But now beside the latest technique of total destruction which the Americans have adopted, their earliest crimes pale into relative insignificance. What more barbarous atrocity can there be than to wipe out at one stroke the population of a whole city without distinction**--men, women, and children; the aged, the weak, the infirm; those in positions of authority, and those with no power at all; all snuffed out without being given a chance of lifting even a finger in either defense or defiance!
The United States may claim, in a lame attempt to raise a pretext in justification of its latest action, that a policy of utter annihilation is necessitated by Japan's failure to heed the recent demand for unconditional surrender. But the question of surrendering or not surrendering certainly can have not the slightest relevance to the question of whether it is justifiable to use a method which under any circumstance is strictly condemned alike by the principles of international law and of morality. For this American outrage against the fundamental moral sense of mankind, Japan must proclaim to the world its protest against the United States, which has made itself the archenemy of humanity.
*The third bomb was not scheduled to be ready until about August 24, two weeks after the dropping of the second one.
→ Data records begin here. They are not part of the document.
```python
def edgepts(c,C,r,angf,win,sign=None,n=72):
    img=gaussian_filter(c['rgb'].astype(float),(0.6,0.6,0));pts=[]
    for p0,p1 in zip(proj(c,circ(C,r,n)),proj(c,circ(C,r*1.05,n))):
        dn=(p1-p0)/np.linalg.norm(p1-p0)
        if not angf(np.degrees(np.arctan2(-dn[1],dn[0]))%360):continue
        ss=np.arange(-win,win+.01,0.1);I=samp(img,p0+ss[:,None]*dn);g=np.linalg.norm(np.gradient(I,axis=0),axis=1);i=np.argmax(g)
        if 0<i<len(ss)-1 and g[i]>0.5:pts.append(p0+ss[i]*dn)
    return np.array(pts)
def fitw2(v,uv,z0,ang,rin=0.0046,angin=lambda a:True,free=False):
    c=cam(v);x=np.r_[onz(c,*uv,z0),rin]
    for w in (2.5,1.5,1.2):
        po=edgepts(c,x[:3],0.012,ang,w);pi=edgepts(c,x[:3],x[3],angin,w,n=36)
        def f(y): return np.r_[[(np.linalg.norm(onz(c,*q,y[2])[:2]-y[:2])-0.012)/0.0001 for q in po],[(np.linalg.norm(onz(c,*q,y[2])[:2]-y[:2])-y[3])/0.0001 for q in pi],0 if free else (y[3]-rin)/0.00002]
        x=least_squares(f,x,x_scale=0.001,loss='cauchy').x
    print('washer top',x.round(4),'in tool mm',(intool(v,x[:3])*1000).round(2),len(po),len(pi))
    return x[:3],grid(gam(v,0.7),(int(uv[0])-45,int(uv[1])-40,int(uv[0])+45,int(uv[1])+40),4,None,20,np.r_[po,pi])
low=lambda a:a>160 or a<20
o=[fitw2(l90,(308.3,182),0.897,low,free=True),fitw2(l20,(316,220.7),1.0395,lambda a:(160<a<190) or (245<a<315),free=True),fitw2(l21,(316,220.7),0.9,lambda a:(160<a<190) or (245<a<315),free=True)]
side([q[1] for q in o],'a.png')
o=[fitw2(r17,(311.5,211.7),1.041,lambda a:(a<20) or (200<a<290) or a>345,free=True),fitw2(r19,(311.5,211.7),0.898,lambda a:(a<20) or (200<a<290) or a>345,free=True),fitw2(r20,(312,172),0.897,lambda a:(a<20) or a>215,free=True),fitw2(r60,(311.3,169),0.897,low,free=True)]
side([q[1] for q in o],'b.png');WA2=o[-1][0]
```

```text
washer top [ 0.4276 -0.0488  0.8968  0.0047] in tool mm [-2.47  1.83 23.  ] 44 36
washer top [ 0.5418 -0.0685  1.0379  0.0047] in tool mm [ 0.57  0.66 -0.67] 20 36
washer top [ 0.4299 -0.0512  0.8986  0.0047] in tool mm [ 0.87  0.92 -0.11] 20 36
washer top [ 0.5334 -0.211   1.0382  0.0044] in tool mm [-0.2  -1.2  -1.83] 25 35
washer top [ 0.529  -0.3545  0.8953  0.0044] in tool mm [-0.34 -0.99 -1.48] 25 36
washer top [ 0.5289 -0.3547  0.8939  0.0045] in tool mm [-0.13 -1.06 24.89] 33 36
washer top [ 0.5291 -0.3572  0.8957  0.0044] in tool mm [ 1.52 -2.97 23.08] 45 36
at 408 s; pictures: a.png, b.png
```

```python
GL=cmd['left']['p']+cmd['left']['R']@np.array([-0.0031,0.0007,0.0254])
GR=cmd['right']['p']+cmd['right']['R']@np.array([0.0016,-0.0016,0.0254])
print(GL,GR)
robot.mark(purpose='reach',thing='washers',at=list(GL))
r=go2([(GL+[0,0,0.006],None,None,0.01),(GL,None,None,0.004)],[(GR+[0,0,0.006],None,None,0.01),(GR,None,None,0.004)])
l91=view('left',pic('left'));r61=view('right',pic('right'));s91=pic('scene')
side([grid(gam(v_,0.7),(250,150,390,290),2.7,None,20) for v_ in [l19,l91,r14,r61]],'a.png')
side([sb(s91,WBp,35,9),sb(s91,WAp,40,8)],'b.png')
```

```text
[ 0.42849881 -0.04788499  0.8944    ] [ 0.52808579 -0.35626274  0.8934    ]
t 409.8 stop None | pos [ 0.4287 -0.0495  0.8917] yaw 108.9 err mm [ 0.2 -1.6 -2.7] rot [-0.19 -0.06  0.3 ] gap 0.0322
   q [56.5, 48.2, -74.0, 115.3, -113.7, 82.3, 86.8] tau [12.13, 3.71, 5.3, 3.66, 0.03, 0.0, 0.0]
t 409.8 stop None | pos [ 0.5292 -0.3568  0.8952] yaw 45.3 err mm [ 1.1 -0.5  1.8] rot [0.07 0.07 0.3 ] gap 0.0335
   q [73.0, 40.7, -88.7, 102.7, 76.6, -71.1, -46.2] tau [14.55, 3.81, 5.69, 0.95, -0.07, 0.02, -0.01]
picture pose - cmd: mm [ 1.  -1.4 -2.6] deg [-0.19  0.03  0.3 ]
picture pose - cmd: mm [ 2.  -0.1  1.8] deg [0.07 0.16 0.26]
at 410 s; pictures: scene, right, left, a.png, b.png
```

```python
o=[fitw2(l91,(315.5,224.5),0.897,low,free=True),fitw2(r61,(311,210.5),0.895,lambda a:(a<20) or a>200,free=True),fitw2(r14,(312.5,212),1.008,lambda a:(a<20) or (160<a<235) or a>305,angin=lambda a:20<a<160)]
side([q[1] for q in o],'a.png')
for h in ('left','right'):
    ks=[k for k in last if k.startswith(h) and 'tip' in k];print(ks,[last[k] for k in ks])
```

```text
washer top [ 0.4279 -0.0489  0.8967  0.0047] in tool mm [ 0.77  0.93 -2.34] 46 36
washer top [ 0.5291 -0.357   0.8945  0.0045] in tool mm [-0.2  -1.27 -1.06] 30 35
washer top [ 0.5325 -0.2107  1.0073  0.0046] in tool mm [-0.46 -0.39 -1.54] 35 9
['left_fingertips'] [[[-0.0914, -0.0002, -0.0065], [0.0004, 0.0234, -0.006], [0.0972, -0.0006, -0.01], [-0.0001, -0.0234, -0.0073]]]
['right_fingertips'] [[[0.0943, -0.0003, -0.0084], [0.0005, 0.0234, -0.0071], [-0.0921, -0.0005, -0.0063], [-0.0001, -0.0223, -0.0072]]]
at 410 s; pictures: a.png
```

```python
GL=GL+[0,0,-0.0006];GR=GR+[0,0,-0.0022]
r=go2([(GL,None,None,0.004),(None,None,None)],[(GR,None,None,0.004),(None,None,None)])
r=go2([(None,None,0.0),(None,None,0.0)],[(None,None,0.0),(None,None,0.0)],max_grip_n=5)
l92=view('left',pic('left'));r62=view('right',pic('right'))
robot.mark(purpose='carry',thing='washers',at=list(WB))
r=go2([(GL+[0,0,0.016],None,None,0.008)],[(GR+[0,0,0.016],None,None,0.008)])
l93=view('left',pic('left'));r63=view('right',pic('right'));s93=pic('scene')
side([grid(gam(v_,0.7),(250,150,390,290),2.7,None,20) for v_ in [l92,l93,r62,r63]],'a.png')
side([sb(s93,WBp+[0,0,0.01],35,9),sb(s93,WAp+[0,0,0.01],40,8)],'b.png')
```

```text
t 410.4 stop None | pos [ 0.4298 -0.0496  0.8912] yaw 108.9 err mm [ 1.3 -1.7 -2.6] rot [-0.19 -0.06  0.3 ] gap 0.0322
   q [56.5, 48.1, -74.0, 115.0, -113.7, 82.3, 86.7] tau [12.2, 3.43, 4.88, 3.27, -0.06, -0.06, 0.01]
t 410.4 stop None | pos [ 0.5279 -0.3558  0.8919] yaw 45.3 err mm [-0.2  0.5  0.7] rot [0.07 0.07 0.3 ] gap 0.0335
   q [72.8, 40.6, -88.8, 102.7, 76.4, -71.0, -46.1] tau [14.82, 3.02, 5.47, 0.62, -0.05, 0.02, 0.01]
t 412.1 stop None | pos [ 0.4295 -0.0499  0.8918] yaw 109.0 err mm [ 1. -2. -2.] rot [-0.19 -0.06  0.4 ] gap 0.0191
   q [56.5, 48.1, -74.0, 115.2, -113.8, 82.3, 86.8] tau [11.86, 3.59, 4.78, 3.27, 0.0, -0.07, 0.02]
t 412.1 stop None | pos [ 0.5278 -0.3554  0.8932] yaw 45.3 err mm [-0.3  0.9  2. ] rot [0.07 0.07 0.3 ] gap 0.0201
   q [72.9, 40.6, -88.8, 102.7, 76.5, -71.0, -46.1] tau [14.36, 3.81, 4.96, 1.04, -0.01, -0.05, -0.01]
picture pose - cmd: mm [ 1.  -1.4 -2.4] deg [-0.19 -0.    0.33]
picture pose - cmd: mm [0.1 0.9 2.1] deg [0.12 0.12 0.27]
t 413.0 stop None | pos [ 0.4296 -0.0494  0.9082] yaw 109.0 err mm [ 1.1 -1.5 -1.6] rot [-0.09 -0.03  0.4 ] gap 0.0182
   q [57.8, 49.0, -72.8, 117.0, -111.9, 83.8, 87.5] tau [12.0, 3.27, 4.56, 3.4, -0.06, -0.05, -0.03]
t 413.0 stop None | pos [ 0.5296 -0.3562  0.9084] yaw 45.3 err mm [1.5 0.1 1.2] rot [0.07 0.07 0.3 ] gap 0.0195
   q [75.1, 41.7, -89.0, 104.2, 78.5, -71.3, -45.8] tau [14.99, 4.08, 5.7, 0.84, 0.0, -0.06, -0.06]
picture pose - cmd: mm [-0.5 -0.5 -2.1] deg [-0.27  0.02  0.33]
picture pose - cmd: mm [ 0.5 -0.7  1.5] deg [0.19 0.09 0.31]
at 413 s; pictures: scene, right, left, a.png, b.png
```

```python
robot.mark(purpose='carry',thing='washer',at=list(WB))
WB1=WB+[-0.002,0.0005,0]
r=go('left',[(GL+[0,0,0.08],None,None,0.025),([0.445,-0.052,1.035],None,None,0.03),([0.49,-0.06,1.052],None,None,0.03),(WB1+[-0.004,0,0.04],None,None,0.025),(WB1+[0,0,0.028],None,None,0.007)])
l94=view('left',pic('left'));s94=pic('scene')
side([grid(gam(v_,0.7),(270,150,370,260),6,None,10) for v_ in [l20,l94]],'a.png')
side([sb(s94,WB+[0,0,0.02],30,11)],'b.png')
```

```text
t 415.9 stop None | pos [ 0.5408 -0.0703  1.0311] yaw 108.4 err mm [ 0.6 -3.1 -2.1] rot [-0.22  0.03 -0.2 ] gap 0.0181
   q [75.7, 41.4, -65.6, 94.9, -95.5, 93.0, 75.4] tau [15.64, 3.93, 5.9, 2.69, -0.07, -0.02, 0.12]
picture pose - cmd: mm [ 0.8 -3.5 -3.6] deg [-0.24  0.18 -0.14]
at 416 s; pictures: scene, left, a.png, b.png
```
**At Hiroshima about 150,000 people were killed and wounded out of a total population of some 350,000. The firebomb raid on Tokyo of March 10, 1945, killed an estimated 83,000 people.
Nippon Times (Tokyo), August 10, 1945.
The Christian
Century Deplores the Bombing (1945)
The use of the atomic bomb was reluctantly but overwhelmingly recommended by
Truman's large corps of expert advisers. Some of the scientists at first
proposed test demonstrations in an uninhabited place, but the United States had
only two bombs, and they might prove to be humiliating duds. They could not
wreak much damage in desert areas and might leave the Japanese unimpressed. If
the cities to be bombed were warned in advance, the Japanese might move American
prisoners of war to them and at the same time ambush the U.S. bombers. Japan was
reeling, but it perhaps had enough suicide resistance left to exact a million
casualties, while losing more than a million of its own people. The atomic bomb,
indicating that awesome forces were working against the Japanese, might stun
them into a quick surrender--as it did. (A dry-run demonstration would have
weakened this effect.) The cost was perhaps 150,000 Japanese lives, as against 2
million--Japanese, American, and British. The Christian Century, a prominent
Protestant journal published in Chicago, did not accept the philosophy of a
"mercy bombing." Which, if any, of its suggestions would have
strengthened the moral position of the United States?
Something like a moral earthquake has followed the dropping of atomic bombs on two Japanese cities. Its continued tremors throughout the world have diverted attention even from the military victory itself. . . . It is our belief that the use made of the atomic bomb has placed our nation in an indefensible moral position.
We do not propose to debate the issue of military necessity, though the facts are clearly on one side of this issue. The atomic bomb was used at a time when Japan's navy was sunk, her air force virtually destroyed, her homeland surrounded, her supplies cut off, and our forces poised for the final stroke. Recognition of her imminent defeat could be read between the lines of every Japanese communiqué. Neither do we intend to challenge Mr. Churchill's highly speculative assertion that the use of the bomb saved the lives of more than one million American and 250,000 British soldiers.
We believe, however, that these lives could have been saved had our government followed a different course, more honorable and more humane. Our leaders seem not to have weighed the moral considerations involved. No sooner was the bomb ready than it was rushed to the front and dropped on two helpless cities, destroying more lives than the United States has lost in the entire war.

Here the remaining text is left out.